My weight loss soup includes all of these except artichokes and sweet corn (because I didn't have any!). I also subbed a bag of shredded broccoli slaw that needed using up. It had shredded kale, carrots, broccoli, kohlrabi and brussels sprouts. So there's the first part of the ingredients list. I added two cups of chopped purple cabbage, a cup of green cabbage, a half cup each of chopped sweet onion and scallions and a diced red pepper. And there's extra weight loss mojo from cooking leafy vegetables as explained here. 

Tips for Maximizing Protein

  • The "Cooked" Advantage: Leafy greens like spinach and collard greens shrink significantly when heated. You might need 5 cups of raw spinach to make 1 cup of cooked spinach, which quintuples the protein density of your serving.

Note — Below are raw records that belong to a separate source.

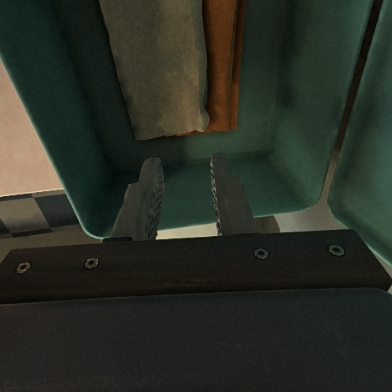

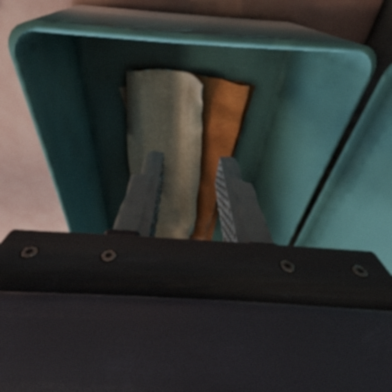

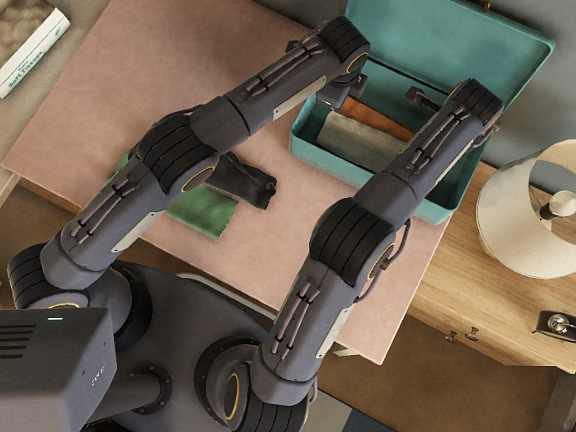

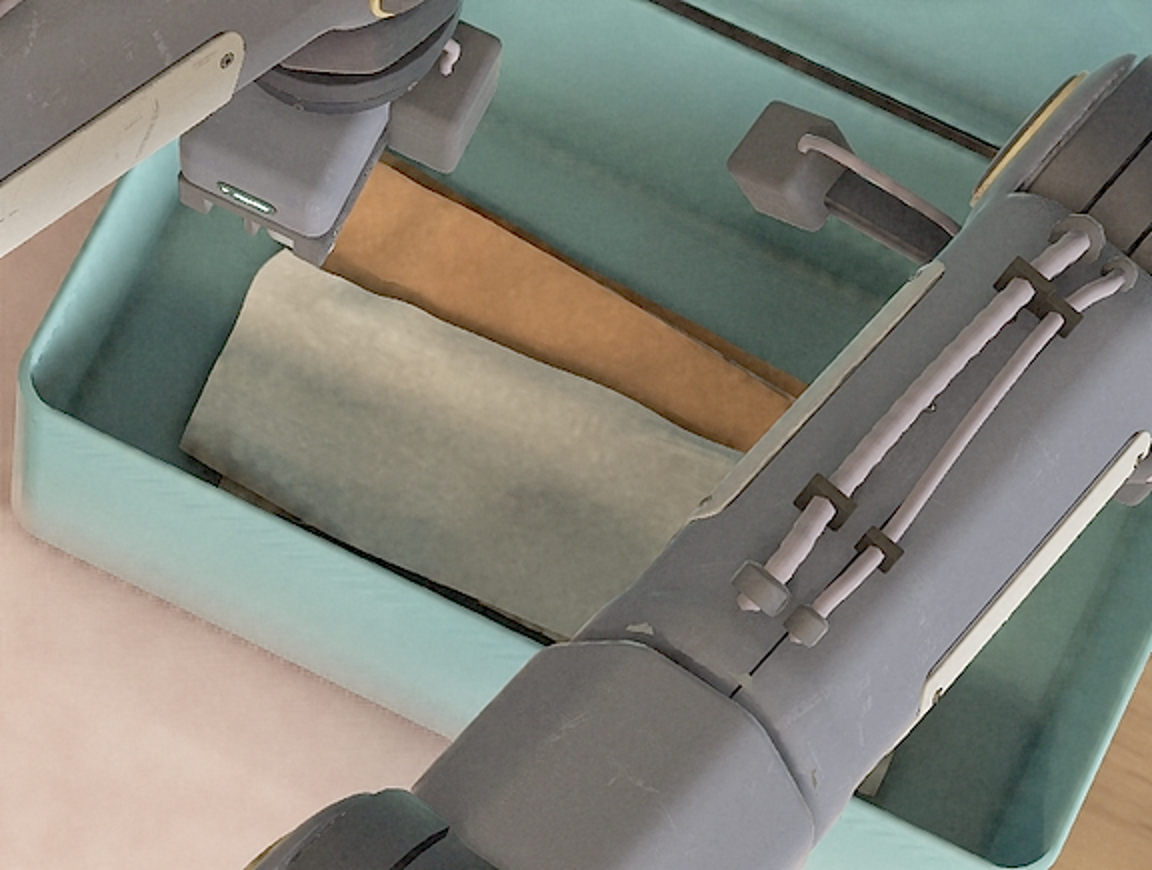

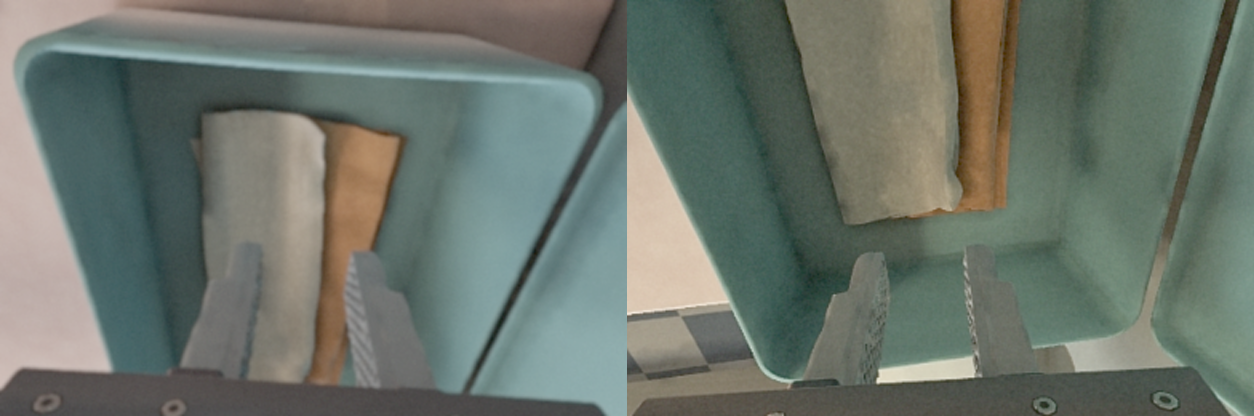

  • Legumes as Veggies: While lentils (18g/cup) and chickpeas (14.5g/cup) are technically legumes, the USDA often categorizes them as vegetables because of their high fiber and potassium content.

  • Starchy Power: Potatoes and sweet potatoes offer about 4g of protein per medium-sized vegetable, making them a solid base for a high-protein meal.



The anti-inflammatory broth bang

I simmered all these veggies in chicken bone broth, seasoned with garlic, black pepper, red pepper, smoked paprika, turmeric and ginger. That added to the onion gives a big anti-inflammation plus antibiotic or antimicrobial boost. Here's the take-away. 

Fat-burning metabolism boost 

Here's where things get turbo! 

1. The Thermic Effect of High Protein

Protein is the secret weapon for metabolism. It has a much higher Thermic Effect of Food (TEF) than fats or carbs.

  • How it works: Your body uses about 20-30% of the calories consumed from protein just to digest and process it.

  • The Benefit: By including high-protein veggies like edamame (18g/cup) and green peas (8.6g/cup), you are forcing your body to work harder during digestion, effectively burning more calories just by eating.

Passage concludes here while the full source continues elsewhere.